Trevyn only nodded, for unshed tears swelled his throat. Emrist saw him bite his lip to contain them.
“Grieve later,” he said gently. “I can’t be sure even of doom.”
“What of Maeve? She knows?”
“She knows I have need to be a man. She is strong.” Emrist’s face went bleak at the thought of her, and he turned away, toward his blanket. “Let us get some rest.”
“Wait,” cried Trevyn, clutching at hope. “We could go now, take him in his sleep—”
“With the city closed and the castle guard doubled? Nay, it must be in the morning. Courage, Prince.” But Emrist faced toward the dark, not meeting his comrade’s eyes. Trevyn longed to go to him and embrace him, but he could not bear to weep, or to make Emrist weep, just then. Instead, he spoke numbly.
“Let me prepare you a draught.”
“Nay. I must not be slow-witted in the morning.”
“Then let me rub your legs to ease you.”
Emrist lay on his makeshift bed, still hiding his face, his whole body tense and aching. Trevyn rubbed until the knotted muscles relaxed, until Emrist lay quiet and deeply breathing under his hands, shoulders sagging into sleep. Then he covered him with his ragged blanket and sat beside him with all that they had said turning and turning in his mind. His father.… He could not have let Emrist face Wael if it were not f
or Alan’s sake.

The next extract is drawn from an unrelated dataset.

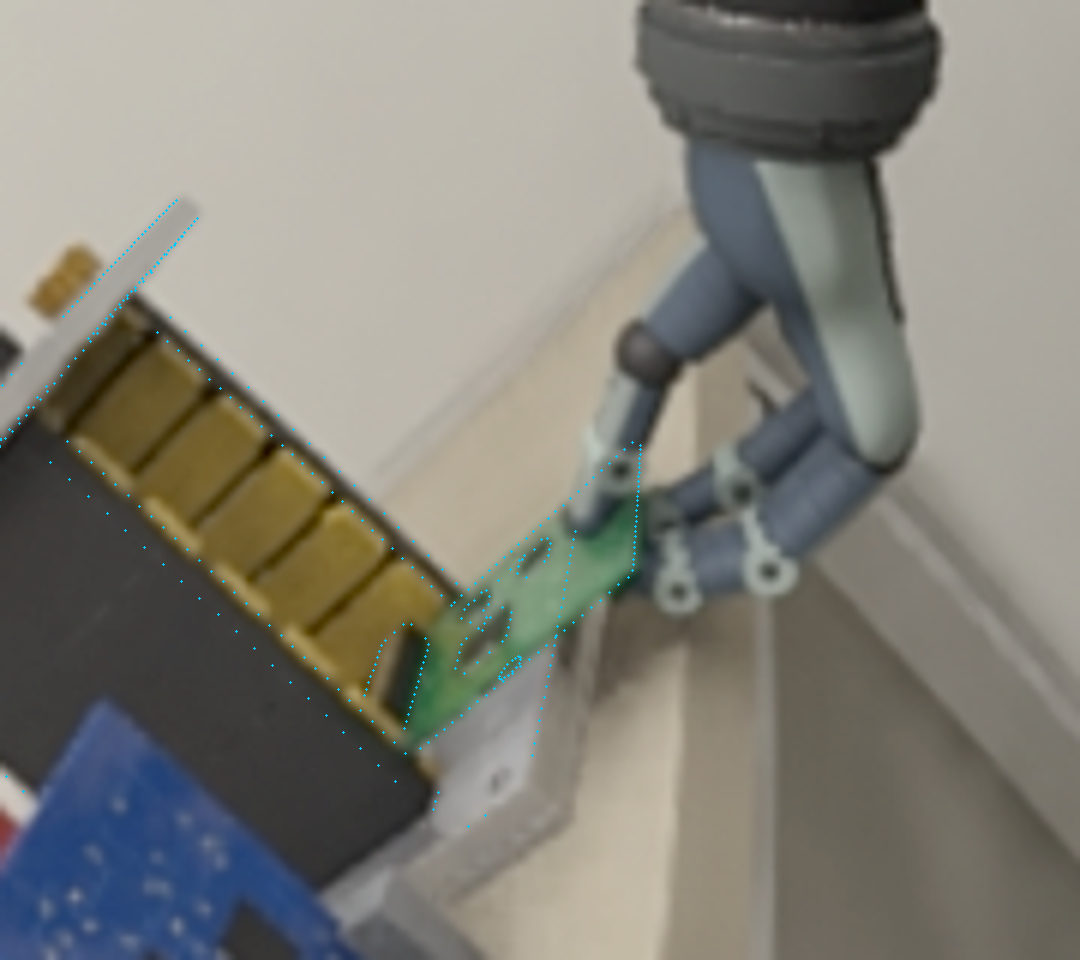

A heart’s love, newly found, to be as quickly lost.… Suddenly, like a stab, Meg entered his whirling thoughts. Trevyn knew that her sunny bantering would have lifted the leaden weight from his heart, but the memory afforded him no comfort—he had cut himself off from her. Anguish struck him. He longed for Meg more passionately than he had ever wanted anything, far more than he yearned for life itself. Pain twisted his face and bowed his head. By his own doing she was lost to him, even if he survived the morrow.
Chapter Six
“Did you not sleep at all?” Emrist asked in the morning.
“I’ll sleep tonight,” Trevyn answered. “Perhaps.”
They could not eat. They took their horse and went. The city gates were just opening when they reached them, and they entered Kantukal amid a throng of farmers bringing their wares to the morning market. The towers of Rheged’s court rose above the shops and temples, so they found it easily. They paused at a distance and looked in through the iron bars of the gate. Slaves scurried about the courtyard tending to early morning chores. Burly guards watched, lounging. Emrist squared his narrow shoulders, straightened his spine, and sent his nag forward at a fast walk, with Trevyn trotting at his side.
“Who goes?” inquired the gatekeeper lazily.
“Sol of Jabul, on the king’s business. Open up.”
“Come back after midday.” The fellow began to turn away, but he was seized by Emrist’s glance, held motionless like a pinned insect. Emrist’s eyes flashed like jewel stones in a face turned diamond hard.
“Open up,” he ordered softly, “or I will skewer your head for a present to your king, and he will thank me.…” Emrist’s hand went to the sword he wore and slid it in the scabbard. He had no need to show that he did not know how to use it. At the sword sound, the gatekeeper jumped to let them enter. They passed in without a word or a glance. Emrist urged his horse across the courtyard and flung himself down from him as Trevyn tethered him. Then he strode off headlong, with Trevyn trotting after. But once within doors he stopped, and Trevyn came up to him.